Finally, on a YTD basis, one need only look at QRHC's chart to see that it has been a major detractor to our portfolio this year (ie why its no longer a top-five holding). This is one of our longest held stocks and it has more than“round tripped.” Now that it has better management operating with appropriate processes and controls, and trades at a lower multiple, owning more of this is a much more reasonable proposition. With one caveat: The wide gulf between the $80M in goodwill and the $35M market capitalization is most certainly going to trigger an annual impairment test. And given the“asset lite” nature of the business, and the way impairments are tested, if there were not an impairment charge I would be surprised. Though purely an accounting mechanism that has no impact on tangible book value or cash flow, Mr. Market hates impairment charges. The company will release year end results, likely in late February.

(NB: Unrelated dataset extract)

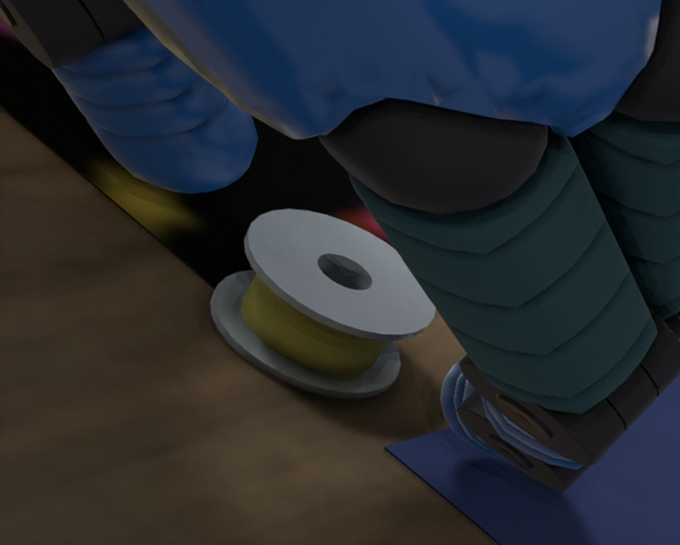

In Conclusion: On MoatsNo amount of hyperbole can be used to describe Warren Buffett's influence on investing, so I'm not going to start as it would unnecessarily prolong this letter. I'll simply note that he recently wrote his final investor letter, a genre he practically invented. Those of us who write such letters, from Bill Gross, to Bill Ackman and Bill Chen; from Philip Fisher to yours truly, we all follow in his footsteps the way writers of theatrical prose and poetry follow in Shakespeare's. His 1982 letter even includes this comment where he seems to channel the Bard directly:
I've been thinking about Buffett since a fellow investor in RSSS recently asked me,“... but what's their moat?” Buffett introduced the concept of a moat in his 1986 letter as a way to describe the durable advantage offered by GEICO's low-cost operating model:“The difference between GEICO's costs and those of its competitors is a kind of moat that protects a valuable and much-sought-after business castle.” At the time, GEICO's revenues were $1.4B compared to $50B today and compared to roughly $100B for the largest US company, General Motors.
After thinking about it a bit, I answered with a rejection of the premise. Though I apply the same rigor of analysis to small- and micro-cap companies as I once did to larger companies as an institutional industrials analyst at CSFB and BMO, not all of the same tools apply, and the concept of a moat is one that I believe does not. Small companies aren't yet castles. If they have launched a product, or a brand, or a service, perhaps it isn't yet in orbit. If it is in orbit then it is certainly still under the pull of gravity.
What makes small companies investable is a specialty or a niche - there are riches in niches, as some say – stewarded, importantly, by a capable management team, and here, my earlier experiences as a reporter and private investigator offers tools to help make that assessment.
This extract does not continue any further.